For 50 years, King has consistently made headlines with such high-profile guests as Tony Blair, Marlon Brando, George H.W. Bush and Barbara Bush, President George W. Bush and Laura Bush, Johnny Carson, Jimmy Carter and Roslyn Carter, Bill Clinton and Sen. Hillary Rodham Clinton, Bette Davis, Sammy Davis Jr., Mark "Deep Throat" Felt, Gerald Ford and Betty Ford, Jackie Gleason, Mikhail Gorbachev, Billy Graham, Audrey Hepburn, Bob Hope, L.Ron Hubbard, Michael Jordan, Bobby Kennedy, John F. Kennedy, Jr., Dr. Martin Luther King Jr., Ken Lay, Monica Lewinsky, Madonna, Sir Paul McCartney, Richard Nixon and Pat Nixon, Al Pacino, Marianne Pearl, Prince, Ronald Reagan and Nancy Reagan, Eleanor Roosevelt, Pete Rose, Frank Sinatra, Barbra Streisand, Martha Stewart, Elizabeth Taylor, Margaret Thatcher, Oprah Winfrey and Malcolm X.

Described as the "Muhammad Ali of the broadcast interview," King has been inducted into five of the nation's leading broadcasting halls of fame and is the recipient of the prestigious Allen H. Neuharth Award for Excellence in Journalism. Both his radio and television shows have won the George Foster Peabody Award for Excellence in Broadcasting. King has won a News and Documentary Emmy Award for Outstanding Interview/Interviewer and 10 CableACE awards for Best Interviewer and for best Talk Show Series. King won the prestigious Gracie Allen Award twice by American Women in Radio and Television for his interviews with Melanie Bloom, widow of NBC's David Bloom (2006), and Nellie Connally, a former Texas first lady (2002). Larry King Live was also awarded the Genesis Award from the Humane Society of the United States in 2006 for Outstanding Talk Show. In 2002, King received two New York Festival Awards for his Sept. 11 coverage and for his interview with Sir Paul McCartney. King was also selected to be an Olympic Torch bearer for the 2002 Winter Games. King received the Unity Award for excellence in public affairs, reporting on minority issues from Lincoln University of Missouri and the American Foundation for Suicide Prevention's Public Service Award for his programming on depression in 2001. King was also crowned Bacchus XXXIII at the 2001 Mardi Gras in New Orleans and was presented the key to the city. In 2000, King received Harvard University's Mahoney Award for increasing public awareness about neuroscience and the March of Dimes' Franklin Delano Roosevelt Award for his efforts on behalf of community volunteerism.

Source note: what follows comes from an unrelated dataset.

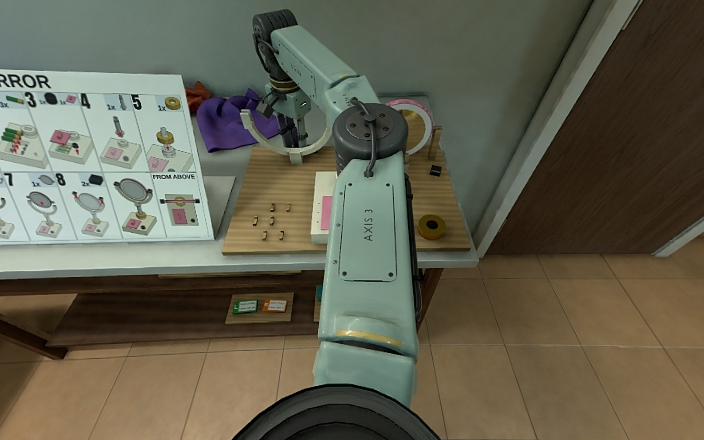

In celebration of his 40th anniversary in the broadcasting industry, Hollywood honored King in 1997 with a star on the Walk of Fame for his life's work. In 2006, Promax/BDA awarded Larry with their Television Century Award and the Los Angeles Press Club honored him with its President's Award. In 1996, the American Academy of Achievement honored him with the Golden Plate Award for his life's work in the broadcasting industry. In 1994, he received the Scopus Award from the American Friends of Hebrew University, and in 1993, the National Association of Radio Talk Show Hosts named King "Talk Show Host of the Year." He has received honorary degrees from George Washington University, the New England Institute of Technology, Brooklyn College and the Pratt Institute.

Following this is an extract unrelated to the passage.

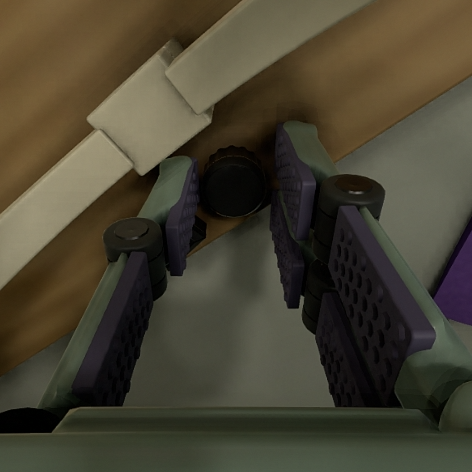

Entertainment Tonight called him the "master interviewer," and King has made cameo appearances in more than 20 movies, including Ghostbusters, Primary Colors, America's Sweethearts, Shrek 2 and the 2004 remake of The Stepford Wives. King has appeared in television series such as Law and Order, Boston Legal, The Practice, Arli$$, Murphy Brown and Frasier.

Before broadcasting to an international audience, King was a popular media personality in Miami where he hosted interview programs for WIOD-Radio and WTVJ-TV. From 1978-1994, King's voice was heard by millions of radio listeners on Mutual Radio's The Larry King Show.

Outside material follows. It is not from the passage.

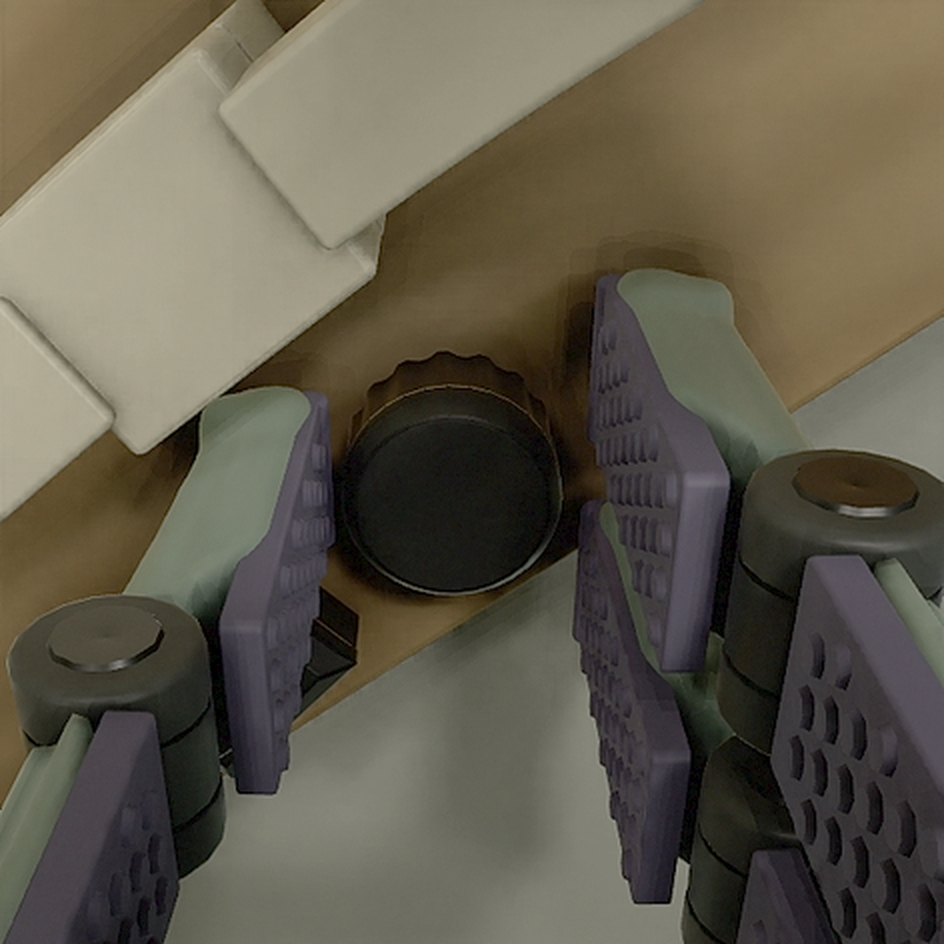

In addition to his broadcast credits, King founded the Larry King Cardiac Foundation, which has raised millions of dollars and provided life-saving cardiac procedures for needy children and adults. King also established a $1 million journalism scholarship at George Washington University's School of Media and Affairs for students from disadvantaged backgrounds.